Karma berusaha meyakinkan Kanzaki. Perempuan sopan itu menolak, meski Karma memberitahunya sejak tiga menit yang lalu. Dan air sudah membanjiri lantai itu. Tinggi.
.
.
"Nakamura?! Jawab aku! Nakamura!"
Air keluar dari celah pintu. Bukan celah bawah saja, tapi juga celah atas. Penuh emosi, Asano menendang pintu itu sekali lagi, dan air menerjang tubuhnya.
.
.
"Loh, Maehara? Mana Isogai-kun?"
Maehara justru menatap bingung Okano dan Megu. Wajah keduanya berubah dari bingung menjadi khawatir.
.
.
Satu-satunya sekoci yang tersisa diberangkatkan.
Banyak orang yang terpaksa menceburkan diri ke air, berenang meski airnya dingin, ke arah kapal-kapal nelayan yang menunggu.
Kapal itu terbalik.
Air memenuhi setiap ruangan.
.
.
"Nak? Nak?"
Perlahan, mata kecokelatan itu terbuka. Yang pertama kali ia lihat adalah seorang bapak tua—mungkin itu seorang penyelamat—dan juga dua orang yang dia kenal baik.
"Kayano!"
"Nagisa... Sugino-kun..."
.
.
"Tuh kan, kubilang apa. Kita memang harus keluar dari kamar itu." Hazama menatap datar novelnya yang basah, dan tintanya luntur. Tidak ada yang dapat dibaca sekarang.
Terasaka mendengus. Yoshida dan Muramatsu hanya tertawa pelan.
Syukurlah semuanya selamat.
.
.
Sebenarnya, tidak semuanya.
.
.
Megu terduduk di dek kapal seorang nelayan yang ikut membantu penyelamatan. Okano menutup mulutnya, mencoba menahan tangisnya.
"Isogai? Oi, Isogai! Isogai, jawab aku, Isogai!"

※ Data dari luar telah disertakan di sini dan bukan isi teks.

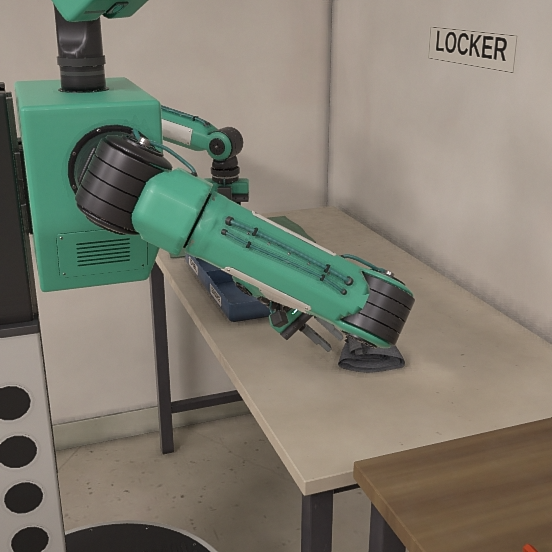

Maehara mengguncang tubuh sahabatnya.
Tidak ada suara.
Tidak ada napas.
Tidak ada harapan.
.
.
"Kakak yakin?"
Kanzaki bahkan tidak berani untuk menarik napasnya. Terkesan sombong untuk seseorang yang sekarang terbaring di kapal tim penyelamat. Entah ia pingsan, atau apa, semoga bukan mati, namun matanya terkatup begitu erat.

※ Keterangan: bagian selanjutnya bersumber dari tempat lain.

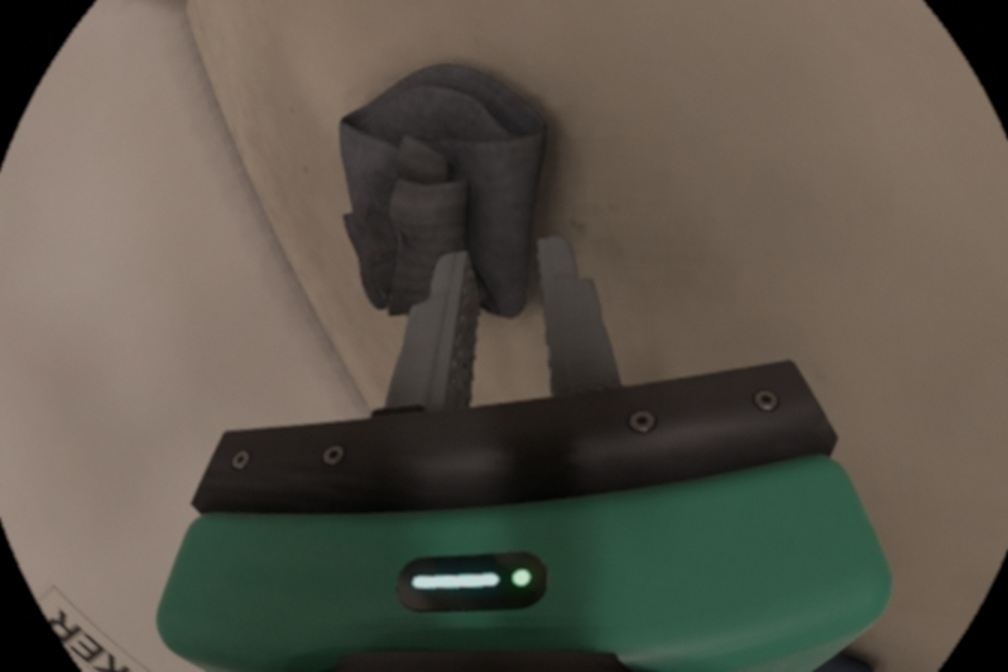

Kanzaki merasa bersalah. Seandainya tadi ia menuruti kata Kama untuk meninggalkan lantai itu, mereka berdua pasti selamat. Bukan hanya Kanzaki. Karma juga. Seharusnya.
"Kanzaki-san," Salah seorang anggota tim penyelamat menepuk pundak Kanzaki. "Maaf, temanmu tidak bisa diselamatkan."
.
.
Asano bersyukur. Sangat, sangat bersyukur. Perempuan pirang yang untungnya sempat ia selamatkan itu masih bernapas. Asano melihat iPod berwarna putih itu di tangannya. Salah satu benda milik Rio yang entah bagaimana bisa terbawa olehnya.
Seorang perawat berjalan menghampiri Asano yang duduk di sisi kapal. "Selamat siang," sapanya. "Aku akan memeriksamu dan temanmu, ya?"
Asano mengangguk. "Tolong periksa dia dulu."
Perawat itu menurut, kemudian menggunakan stetoskopnya untuk memeriksa detak jantung Rio. Alisnya berkerut bingung, dan ia memeriksa kembali, berkali-kali.
Perempuan itu kembali berdiri, ganti menatap Asano. "Temanmu meninggal."
.
~END~
.
Ceritanya baper habis ngedengerin lagunya red velvet one of these nights, dan kemudian ada yang bilang kalo ini soal tragedi sewol 2014 lalu. Terus ngebayangin gimana kalo waktu kelas E mau wisata itu kapalnya juga tenggelam... #berdelusi
Btw, bener enggak sih kalo di kapal feri itu ada kamarnya? Pertama mau diganti jadi pesiar tapi mewah banget, meski enggak mustahil buat kunugigaoka. Tapi menyesuaikan sama kejadian aslinya, Maicchi pake kapal feri deh... Soal ledakan itu, Maicchi sendiri enggak yakin kalo kecelakaannya gara-gara ledakan, tapi ada murid yang bilang kalo mereka denger ledakan.